II. Working principle of mechanical compensation
The mechanical compensation mechanism consists of upper and lower cushion plates and the worktable, all connected through disc springs and bolts. The upper and lower cushion plates are composed of multiple segments of wedges with different slopes. Without mechanical compensation, there is a noticeable difference in slope between the ends and the middle of the upper and lower cushion plates, as the middle part of the machine tool requires the largest amount of deformation compensation. With the addition of mechanical compensation, the slopes of the upper and lower cushion plates become the same. Before compensation, they are completely fitted together. When compensation is needed, the lower cushion plate moves to the left under the drive of the motor. The upper and lower cushion plates remain fitted together at the left end but separate at the right end. Due to the different slopes of each segment of the upper and lower cushion plates, the upper cushion plate undergoes upward convex elastic deformation under the action of the lower cushion plate. This type of mechanical compensation mechanism uses integral upper and lower cushion plates, but it can also use segmented wedge blocks with slopes. These blocks are driven left and right by a threaded screw, thereby compensating for the deformation of the machine tool slider and improving the bending precision of the workpiece. The electrical control principle of this segmented wedge block mechanical compensation mechanism is the same as that of the integral upper and lower cushion plate mechanical compensation mechanism. This type of segmented wedge block mechanical compensation mechanism is currently more common in high-tonnage bending machines. Through mechanical compensation, it counteracts the deformation of the machine tool slider, ensuring the accuracy of the machining joint surface and improving the precision of the workpiece.
Comparison of the two compensation methods
1. Advantages of hydraulic compensation:
1. Over time, hydraulic compensation does not suffer from wear issues, whereas the screw and wedge blocks in mechanical compensation will experience wear over time.
2. Hydraulic compensation occupies less space, while mechanical compensation will occupy more free space in both height and width.

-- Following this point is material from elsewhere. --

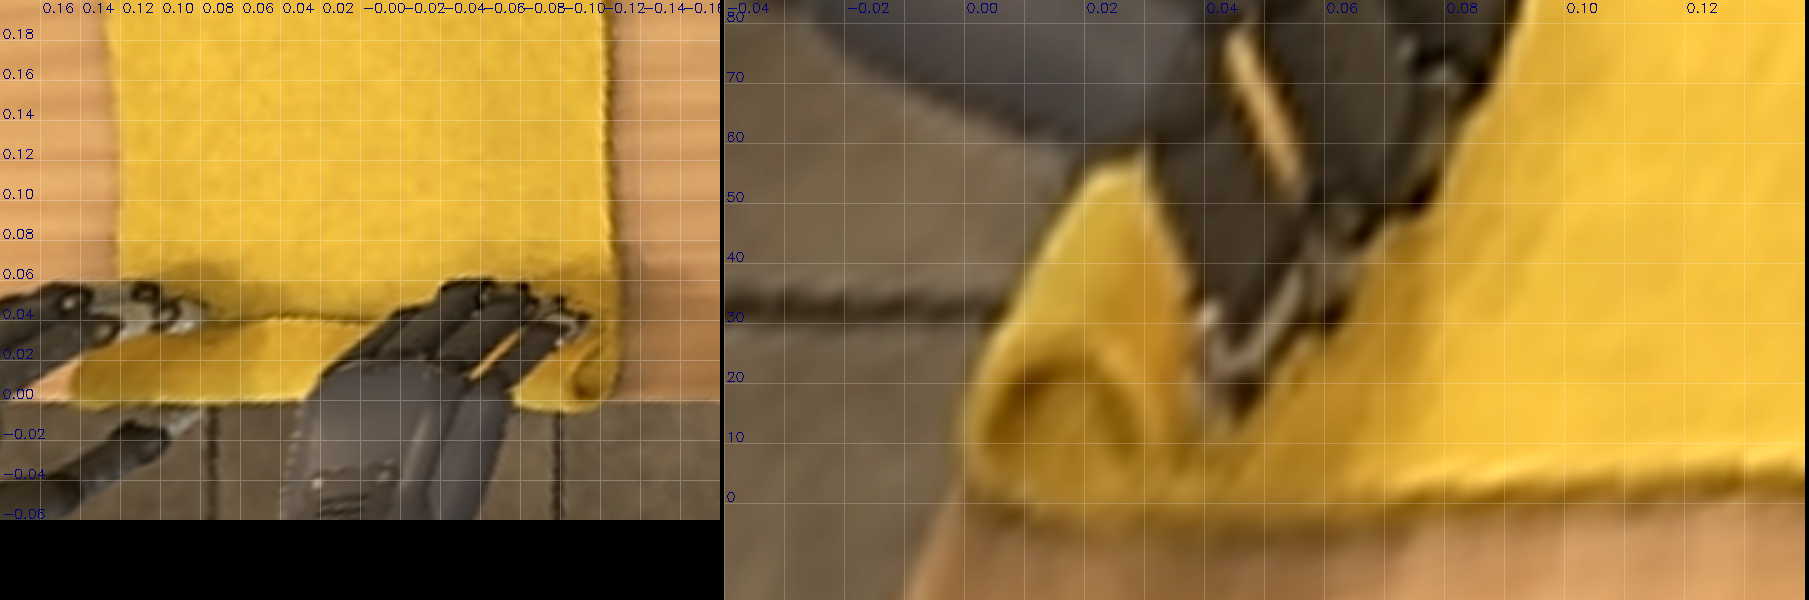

3. With hydraulic compensation, the sheet metal cannot shift during use because the lower worktable maintains a flat state and is in contact with the surface of the bent sheet metal. The contact point between the upper beam and the sheet metal is stable when clamping, whereas mechanical compensation only takes effect after bending and may produce unpredictable errors.
4. Hydraulic compensation can be adjusted even when the workpiece is not removed, which is not possible with mechanical compensation.
2. Advantages of mechanical compensation:
1. Mechanical compensation offers long-term stability, reducing the maintenance difficulty and frequency of hydraulic compensation (e.g., due to seal damage causing oil leakage) over the lifespan of the machine tool.
2. Because there are more compensation points, mechanical compensation can achieve precise deflection compensation along the entire length of the worktable, allowing the bending machine to achieve linear compensation during operation and improve the bending effect of the workpiece.
3. Mechanical compensation uses a linear scale to measure the position of the return signal, serving as a numerical control axis for digital control, making the compensation value more precise.